Молодой человек молчал и нетерпеливо посматривал в окно, выходившее на берег моря, которое, казалось, необычайно интересовало его.
– Да, кстати, раз мы уже заговорили о Вилице, – непринужденно заметила княгиня. – Скажи мне, ведь теперь, по достижении совершеннолетия, ты, конечно, сам будешь управлять своими имениями? Когда ты думаешь переехать туда?
– Мой отъезд был назначен на будущую весну, – рассеянно проговорил Вольдемар, все еще смотревший в окно. – Зиму я хотел еще пробыть у дяди; но теперь, вероятно, все изменится, так как я собираюсь поступать в университет.
– Это решение я могу только одобрить; я никогда не скрывала от тебя, что нахожу воспитание, данное тебе твоим опекуном, слишком односторонним.

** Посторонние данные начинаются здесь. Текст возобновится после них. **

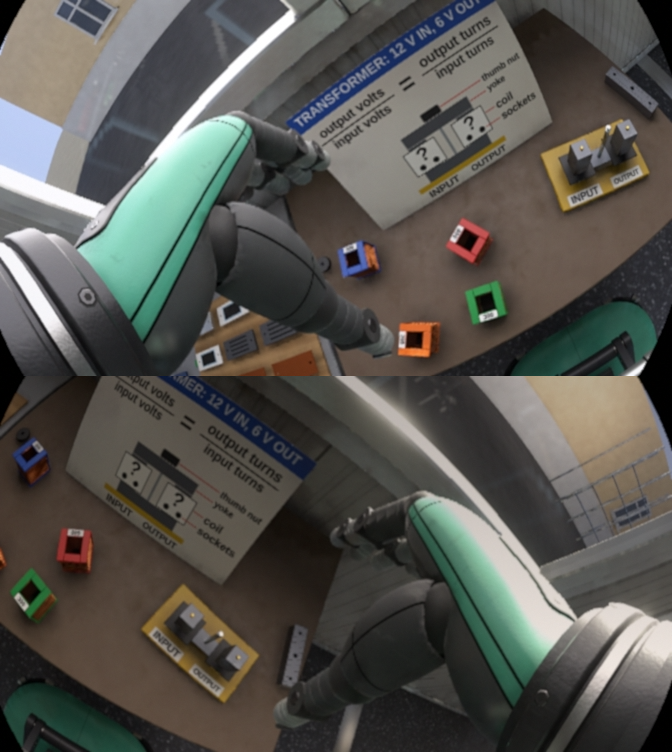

– Я все-таки хотел бы раньше побывать в Вилице, – проговорил Вольдемар, – так как с детства не был там. Ты, вероятно, долго пробудешь в Раковице?
– Не знаю, в настоящее время я в любом случае приму предложение брата приютить у себя меня и сына, а дальше будет видно, долго ли нам придется пользоваться его благодеянием.
– Приютить… благодеяние… что это значит, мама?
Губы княгини слегка вздрогнули, но ее лицо оставалось совершенно спокойным, когда она ответила:
– До сих пор я от всех скрывала наши отношения и предполагаю поступать так и в будущем; перед тобой я не могу, да и не хочу делать из этого тайну. Да, я вынуждена искать пристанища у брата. Как ты знаешь, я последовала за своим вторым мужем в изгнание и десять лет разделяла его с ним; все это поглотило наше состояние; все наши доходы исчерпаны. Ты, конечно, понимаешь, чего мне стоит открыть это тебе, и что я никогда не сделала бы этого, если бы речь шла обо мне одной. Но Лев только начинает жизнь; я не боюсь, что он будет терпеть бедность и лишения, но боюсь унижения, которого он не вынесет. Судьба вручила тебе громадное состояние, ты можешь неограниченно распоряжаться им. Вольдемар, я поручаю будущее твоего брата твоему великодушию.
– И это ты говоришь мне только сегодня? Почему я раньше не знал этого? – горячо воскликнул Вольдемар.
– А что бы ты ответил мне, если бы я при первом свидании сделала тебе такое открытие?
Вольдемар опустил глаза; он помнил тот оскорбительный тон, которым спросил мать, что она от него хочет.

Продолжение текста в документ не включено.